Honest version: i don't promise dates. April moved fast because the customer base was small enough that one solo founder could keep the feedback loop tight. That's still the shape, and it's the reason the verify-helper pattern, the resolve-meta-key pattern, and the Cloudways investigation all shipped within a week of being reported.

The things actually queued:

  • Spectra and Mosaic builder integrations (probably May, depending on what surfaces from current customer threads)
  • Elementor 4.0 atomic-element writes (waiting on a clearer path)
  • Beaver Builder content_field_map expansion (next release)
  • More demo screencasts on /demo/* for the other big builders
  • Backfilled docs for the Deep Intelligence drops, especially Oxygen and Breakdance, where the knowledge has shipped faster than the docs

If you've been waiting on a specific thing, or if you just hit a bug, the fastest way in is still word@respira.press or the Discord.
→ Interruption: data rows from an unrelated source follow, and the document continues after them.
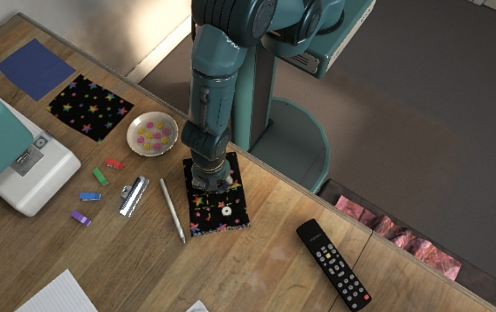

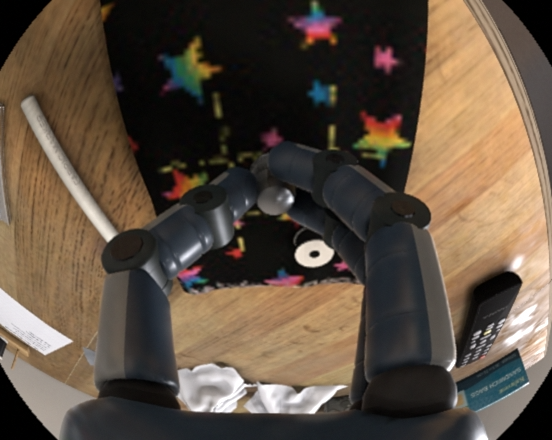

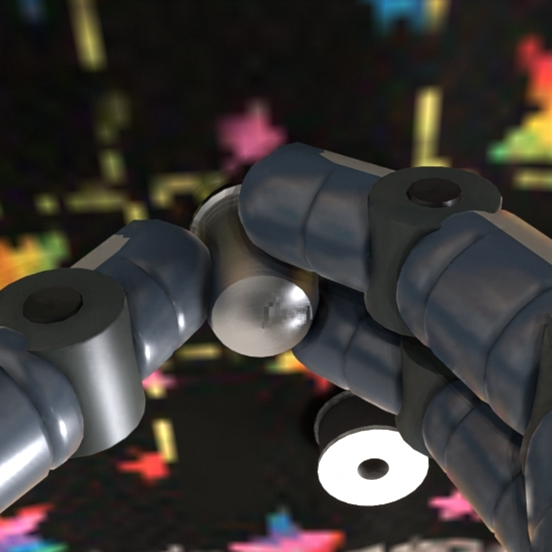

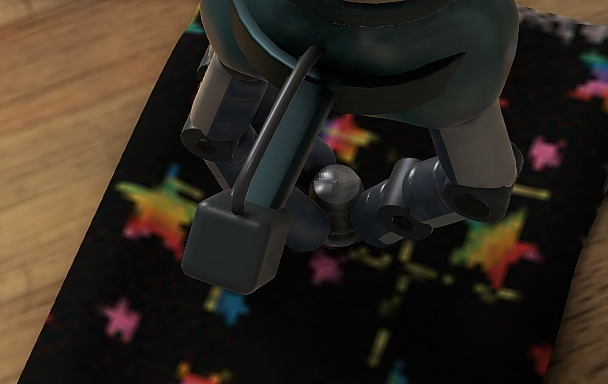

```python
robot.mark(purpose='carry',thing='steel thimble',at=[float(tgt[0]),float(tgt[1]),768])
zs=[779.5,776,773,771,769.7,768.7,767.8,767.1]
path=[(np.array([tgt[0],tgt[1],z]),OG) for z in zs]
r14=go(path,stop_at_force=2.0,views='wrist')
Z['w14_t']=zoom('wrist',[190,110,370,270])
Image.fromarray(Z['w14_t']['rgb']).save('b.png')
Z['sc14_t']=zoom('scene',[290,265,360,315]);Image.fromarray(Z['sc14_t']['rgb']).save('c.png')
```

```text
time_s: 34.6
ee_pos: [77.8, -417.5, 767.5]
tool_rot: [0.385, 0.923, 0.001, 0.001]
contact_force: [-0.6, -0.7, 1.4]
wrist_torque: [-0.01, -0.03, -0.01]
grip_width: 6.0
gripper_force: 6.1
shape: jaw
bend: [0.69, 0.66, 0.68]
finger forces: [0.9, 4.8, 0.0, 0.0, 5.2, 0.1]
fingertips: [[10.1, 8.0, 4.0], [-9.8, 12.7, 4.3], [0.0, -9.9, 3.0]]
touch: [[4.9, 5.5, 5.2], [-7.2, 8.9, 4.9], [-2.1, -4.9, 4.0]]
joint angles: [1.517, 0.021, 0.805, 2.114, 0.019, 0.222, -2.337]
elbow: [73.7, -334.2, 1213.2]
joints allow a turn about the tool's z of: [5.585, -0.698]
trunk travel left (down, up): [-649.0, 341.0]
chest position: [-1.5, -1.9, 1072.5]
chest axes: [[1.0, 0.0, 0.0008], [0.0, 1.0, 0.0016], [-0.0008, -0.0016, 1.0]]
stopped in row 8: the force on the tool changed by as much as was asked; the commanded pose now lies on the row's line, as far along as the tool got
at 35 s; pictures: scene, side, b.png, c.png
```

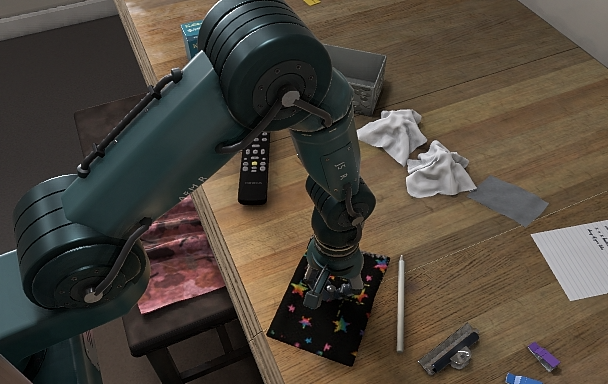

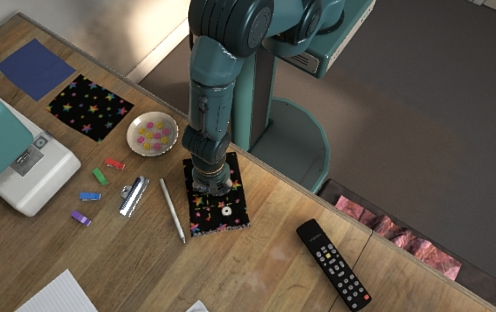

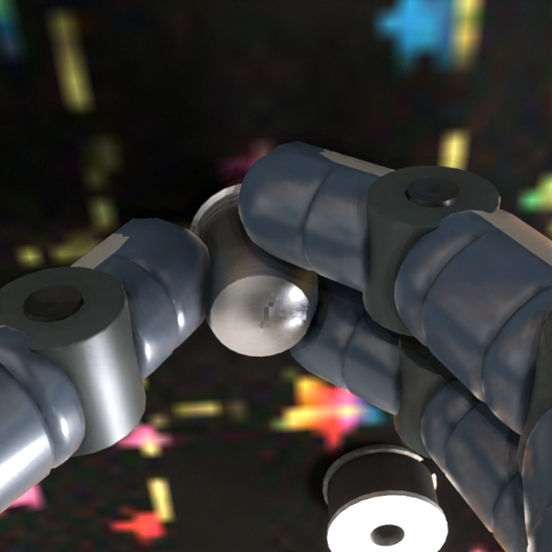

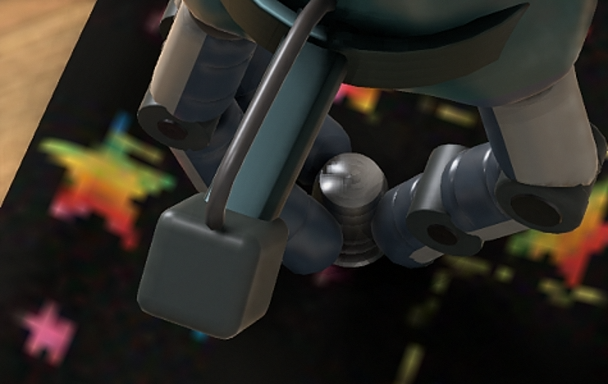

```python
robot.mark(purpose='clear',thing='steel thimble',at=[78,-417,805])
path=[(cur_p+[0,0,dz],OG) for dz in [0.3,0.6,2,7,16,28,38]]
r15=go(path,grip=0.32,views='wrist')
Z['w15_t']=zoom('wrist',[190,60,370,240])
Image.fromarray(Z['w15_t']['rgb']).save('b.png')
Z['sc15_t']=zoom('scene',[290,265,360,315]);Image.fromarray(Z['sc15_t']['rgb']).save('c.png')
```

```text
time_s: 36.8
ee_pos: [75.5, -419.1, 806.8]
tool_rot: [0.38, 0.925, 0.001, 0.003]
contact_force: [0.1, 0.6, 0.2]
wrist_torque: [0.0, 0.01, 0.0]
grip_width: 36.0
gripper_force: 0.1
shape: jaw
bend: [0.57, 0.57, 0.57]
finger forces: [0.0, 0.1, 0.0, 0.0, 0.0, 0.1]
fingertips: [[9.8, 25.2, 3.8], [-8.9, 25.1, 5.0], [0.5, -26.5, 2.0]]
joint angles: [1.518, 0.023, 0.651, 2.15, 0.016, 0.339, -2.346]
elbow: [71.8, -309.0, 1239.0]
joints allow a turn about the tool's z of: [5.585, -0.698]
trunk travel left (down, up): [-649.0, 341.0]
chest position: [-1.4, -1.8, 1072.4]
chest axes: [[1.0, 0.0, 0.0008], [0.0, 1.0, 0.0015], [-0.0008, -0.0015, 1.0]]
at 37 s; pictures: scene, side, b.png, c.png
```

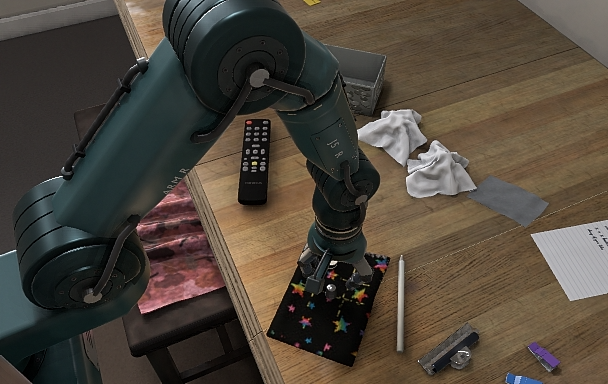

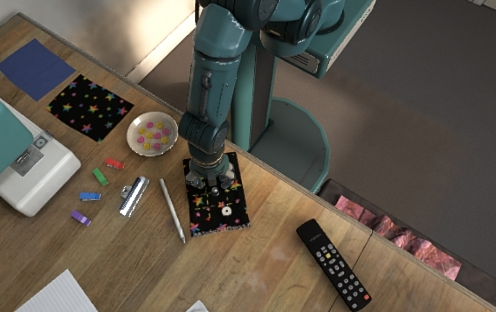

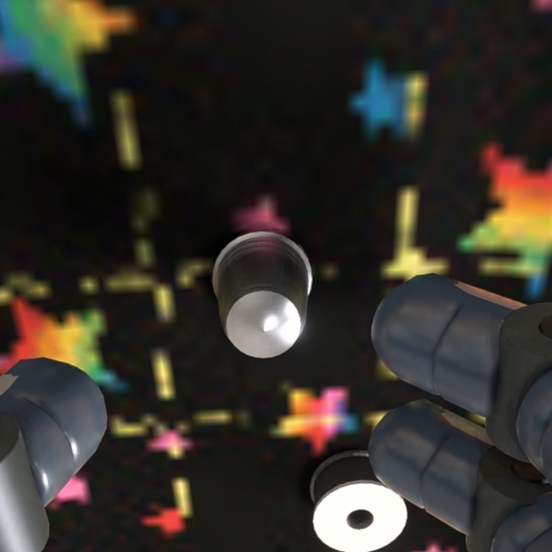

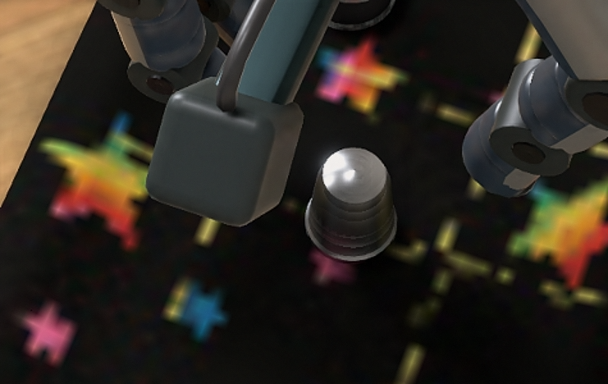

The named threads above all started exactly that way.

Thanks for reading. Thanks for the bug reports. And thanks for trusting your sites to a piece of software that, six months ago, didn't exist.

— Mihai
Brașov, Romania
May 5, 2026


Building in public means showing the work, the bugs, and the customers who shaped both. If this dispatch was forwarded to you, subscribe to respira.love for the next one.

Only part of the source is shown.